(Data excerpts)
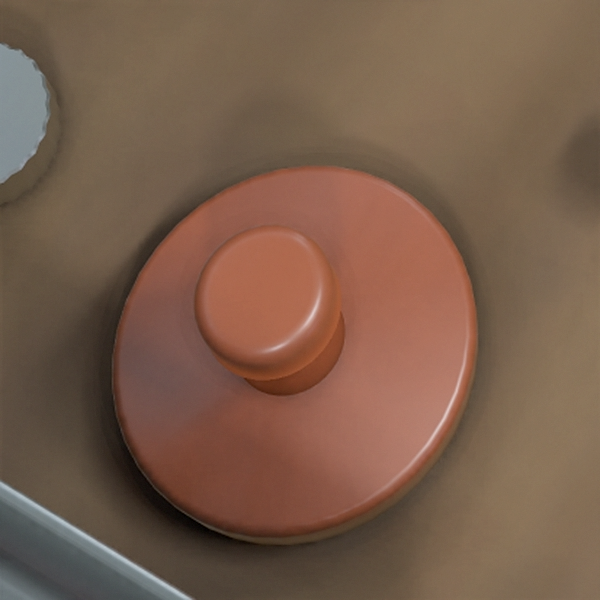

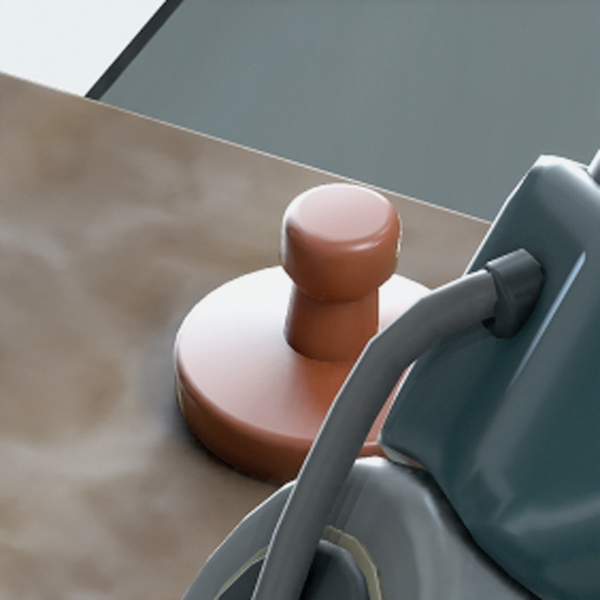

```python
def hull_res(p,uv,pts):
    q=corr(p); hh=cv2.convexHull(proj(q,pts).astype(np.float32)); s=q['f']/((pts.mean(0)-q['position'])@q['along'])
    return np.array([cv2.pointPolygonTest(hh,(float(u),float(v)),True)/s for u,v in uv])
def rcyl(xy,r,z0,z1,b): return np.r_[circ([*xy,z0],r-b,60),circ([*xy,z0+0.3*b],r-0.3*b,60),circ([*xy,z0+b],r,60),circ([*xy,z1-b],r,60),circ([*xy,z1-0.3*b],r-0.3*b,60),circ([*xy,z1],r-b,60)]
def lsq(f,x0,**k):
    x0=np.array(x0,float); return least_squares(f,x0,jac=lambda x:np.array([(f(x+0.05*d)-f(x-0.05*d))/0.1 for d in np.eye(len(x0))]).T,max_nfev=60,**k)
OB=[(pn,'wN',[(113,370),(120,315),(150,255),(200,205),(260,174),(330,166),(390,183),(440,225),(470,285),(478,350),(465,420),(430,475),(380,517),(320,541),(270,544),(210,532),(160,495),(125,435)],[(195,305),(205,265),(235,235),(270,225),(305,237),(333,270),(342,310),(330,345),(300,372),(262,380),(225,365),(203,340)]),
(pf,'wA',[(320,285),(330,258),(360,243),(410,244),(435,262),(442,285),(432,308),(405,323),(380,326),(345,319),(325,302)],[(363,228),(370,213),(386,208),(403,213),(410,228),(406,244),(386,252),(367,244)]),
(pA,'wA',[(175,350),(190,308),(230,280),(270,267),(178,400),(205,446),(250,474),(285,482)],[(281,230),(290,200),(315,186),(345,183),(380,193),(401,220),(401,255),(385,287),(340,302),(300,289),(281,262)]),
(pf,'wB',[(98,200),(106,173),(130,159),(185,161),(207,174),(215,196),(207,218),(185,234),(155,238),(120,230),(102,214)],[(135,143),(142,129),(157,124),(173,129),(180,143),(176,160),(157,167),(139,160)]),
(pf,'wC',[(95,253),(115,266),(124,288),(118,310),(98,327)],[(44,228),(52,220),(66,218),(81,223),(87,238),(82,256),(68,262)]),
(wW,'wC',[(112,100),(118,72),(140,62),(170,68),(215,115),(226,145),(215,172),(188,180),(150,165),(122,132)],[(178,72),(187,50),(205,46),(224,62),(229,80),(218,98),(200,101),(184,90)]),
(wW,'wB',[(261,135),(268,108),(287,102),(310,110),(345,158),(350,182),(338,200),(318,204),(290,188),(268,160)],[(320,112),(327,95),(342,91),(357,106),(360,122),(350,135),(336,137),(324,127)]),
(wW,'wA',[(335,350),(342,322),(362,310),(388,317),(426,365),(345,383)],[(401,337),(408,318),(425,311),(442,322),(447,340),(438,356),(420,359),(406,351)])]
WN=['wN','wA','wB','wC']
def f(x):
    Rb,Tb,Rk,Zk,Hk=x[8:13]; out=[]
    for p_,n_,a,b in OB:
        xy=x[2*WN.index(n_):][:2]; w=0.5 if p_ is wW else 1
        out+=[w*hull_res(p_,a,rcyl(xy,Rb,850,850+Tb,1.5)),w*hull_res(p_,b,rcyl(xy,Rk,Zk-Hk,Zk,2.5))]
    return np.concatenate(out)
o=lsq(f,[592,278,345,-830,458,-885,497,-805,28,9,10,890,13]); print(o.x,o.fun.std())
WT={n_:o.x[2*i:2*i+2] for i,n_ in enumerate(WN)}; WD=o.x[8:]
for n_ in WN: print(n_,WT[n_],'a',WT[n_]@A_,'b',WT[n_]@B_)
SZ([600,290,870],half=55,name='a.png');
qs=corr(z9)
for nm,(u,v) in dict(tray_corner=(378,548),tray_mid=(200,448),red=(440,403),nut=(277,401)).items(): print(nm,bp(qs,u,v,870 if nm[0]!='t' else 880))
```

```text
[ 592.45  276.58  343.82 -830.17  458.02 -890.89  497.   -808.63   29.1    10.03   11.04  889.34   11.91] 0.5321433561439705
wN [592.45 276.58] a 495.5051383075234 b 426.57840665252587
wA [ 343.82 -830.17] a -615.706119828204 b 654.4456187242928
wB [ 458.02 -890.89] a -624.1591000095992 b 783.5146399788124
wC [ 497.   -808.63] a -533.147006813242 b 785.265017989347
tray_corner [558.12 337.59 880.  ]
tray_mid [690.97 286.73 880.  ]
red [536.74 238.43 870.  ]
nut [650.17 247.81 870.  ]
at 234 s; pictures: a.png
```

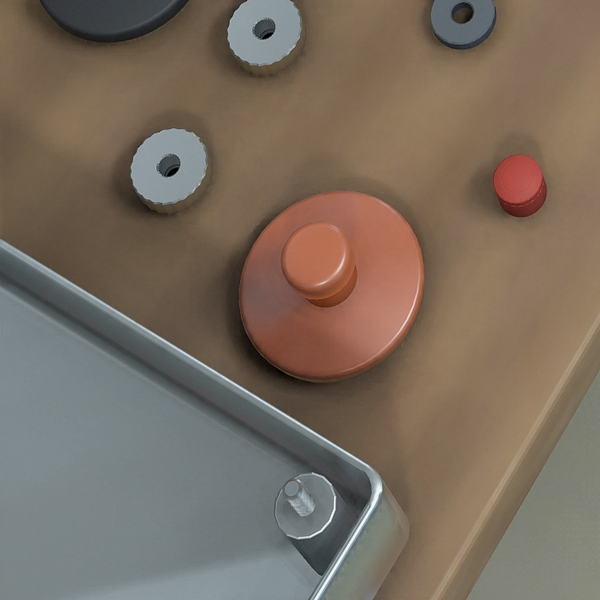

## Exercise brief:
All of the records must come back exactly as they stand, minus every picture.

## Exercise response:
```python
def hull_res(p,uv,pts):
    q=corr(p); hh=cv2.convexHull(proj(q,pts).astype(np.float32)); s=q['f']/((pts.mean(0)-q['position'])@q['along'])
    return np.array([cv2.pointPolygonTest(hh,(float(u),float(v)),True)/s for u,v in uv])
def rcyl(xy,r,z0,z1,b): return np.r_[circ([*xy,z0],r-b,60),circ([*xy,z0+0.3*b],r-0.3*b,60),circ([*xy,z0+b],r,60),circ([*xy,z1-b],r,60),circ([*xy,z1-0.3*b],r-0.3*b,60),circ([*xy,z1],r-b,60)]
def lsq(f,x0,**k):
    x0=np.array(x0,float); return least_squares(f,x0,jac=lambda x:np.array([(f(x+0.05*d)-f(x-0.05*d))/0.1 for d in np.eye(len(x0))]).T,max_nfev=60,**k)
OB=[(pn,'wN',[(113,370),(120,315),(150,255),(200,205),(260,174),(330,166),(390,183),(440,225),(470,285),(478,350),(465,420),(430,475),(380,517),(320,541),(270,544),(210,532),(160,495),(125,435)],[(195,305),(205,265),(235,235),(270,225),(305,237),(333,270),(342,310),(330,345),(300,372),(262,380),(225,365),(203,340)]),
(pf,'wA',[(320,285),(330,258),(360,243),(410,244),(435,262),(442,285),(432,308),(405,323),(380,326),(345,319),(325,302)],[(363,228),(370,213),(386,208),(403,213),(410,228),(406,244),(386,252),(367,244)]),
(pA,'wA',[(175,350),(190,308),(230,280),(270,267),(178,400),(205,446),(250,474),(285,482)],[(281,230),(290,200),(315,186),(345,183),(380,193),(401,220),(401,255),(385,287),(340,302),(300,289),(281,262)]),
(pf,'wB',[(98,200),(106,173),(130,159),(185,161),(207,174),(215,196),(207,218),(185,234),(155,238),(120,230),(102,214)],[(135,143),(142,129),(157,124),(173,129),(180,143),(176,160),(157,167),(139,160)]),
(pf,'wC',[(95,253),(115,266),(124,288),(118,310),(98,327)],[(44,228),(52,220),(66,218),(81,223),(87,238),(82,256),(68,262)]),
(wW,'wC',[(112,100),(118,72),(140,62),(170,68),(215,115),(226,145),(215,172),(188,180),(150,165),(122,132)],[(178,72),(187,50),(205,46),(224,62),(229,80),(218,98),(200,101),(184,90)]),
(wW,'wB',[(261,135),(268,108),(287,102),(310,110),(345,158),(350,182),(338,200),(318,204),(290,188),(268,160)],[(320,112),(327,95),(342,91),(357,106),(360,122),(350,135),(336,137),(324,127)]),
(wW,'wA',[(335,350),(342,322),(362,310),(388,317),(426,365),(345,383)],[(401,337),(408,318),(425,311),(442,322),(447,340),(438,356),(420,359),(406,351)])]
WN=['wN','wA','wB','wC']
def f(x):
    Rb,Tb,Rk,Zk,Hk=x[8:13]; out=[]
    for p_,n_,a,b in OB:
        xy=x[2*WN.index(n_):][:2]; w=0.5 if p_ is wW else 1
        out+=[w*hull_res(p_,a,rcyl(xy,Rb,850,850+Tb,1.5)),w*hull_res(p_,b,rcyl(xy,Rk,Zk-Hk,Zk,2.5))]
    return np.concatenate(out)
o=lsq(f,[592,278,345,-830,458,-885,497,-805,28,9,10,890,13]); print(o.x,o.fun.std())
WT={n_:o.x[2*i:2*i+2] for i,n_ in enumerate(WN)}; WD=o.x[8:]
for n_ in WN: print(n_,WT[n_],'a',WT[n_]@A_,'b',WT[n_]@B_)
SZ([600,290,870],half=55,name='a.png');
qs=corr(z9)
for nm,(u,v) in dict(tray_corner=(378,548),tray_mid=(200,448),red=(440,403),nut=(277,401)).items(): print(nm,bp(qs,u,v,870 if nm[0]!='t' else 880))
```

```text
[ 592.45  276.58  343.82 -830.17  458.02 -890.89  497.   -808.63   29.1    10.03   11.04  889.34   11.91] 0.5321433561439705
wN [592.45 276.58] a 495.5051383075234 b 426.57840665252587
wA [ 343.82 -830.17] a -615.706119828204 b 654.4456187242928
wB [ 458.02 -890.89] a -624.1591000095992 b 783.5146399788124
wC [ 497.   -808.63] a -533.147006813242 b 785.265017989347
tray_corner [558.12 337.59 880.  ]
tray_mid [690.97 286.73 880.  ]
red [536.74 238.43 870.  ]
nut [650.17 247.81 870.  ]
at 234 s; pictures: a.png
```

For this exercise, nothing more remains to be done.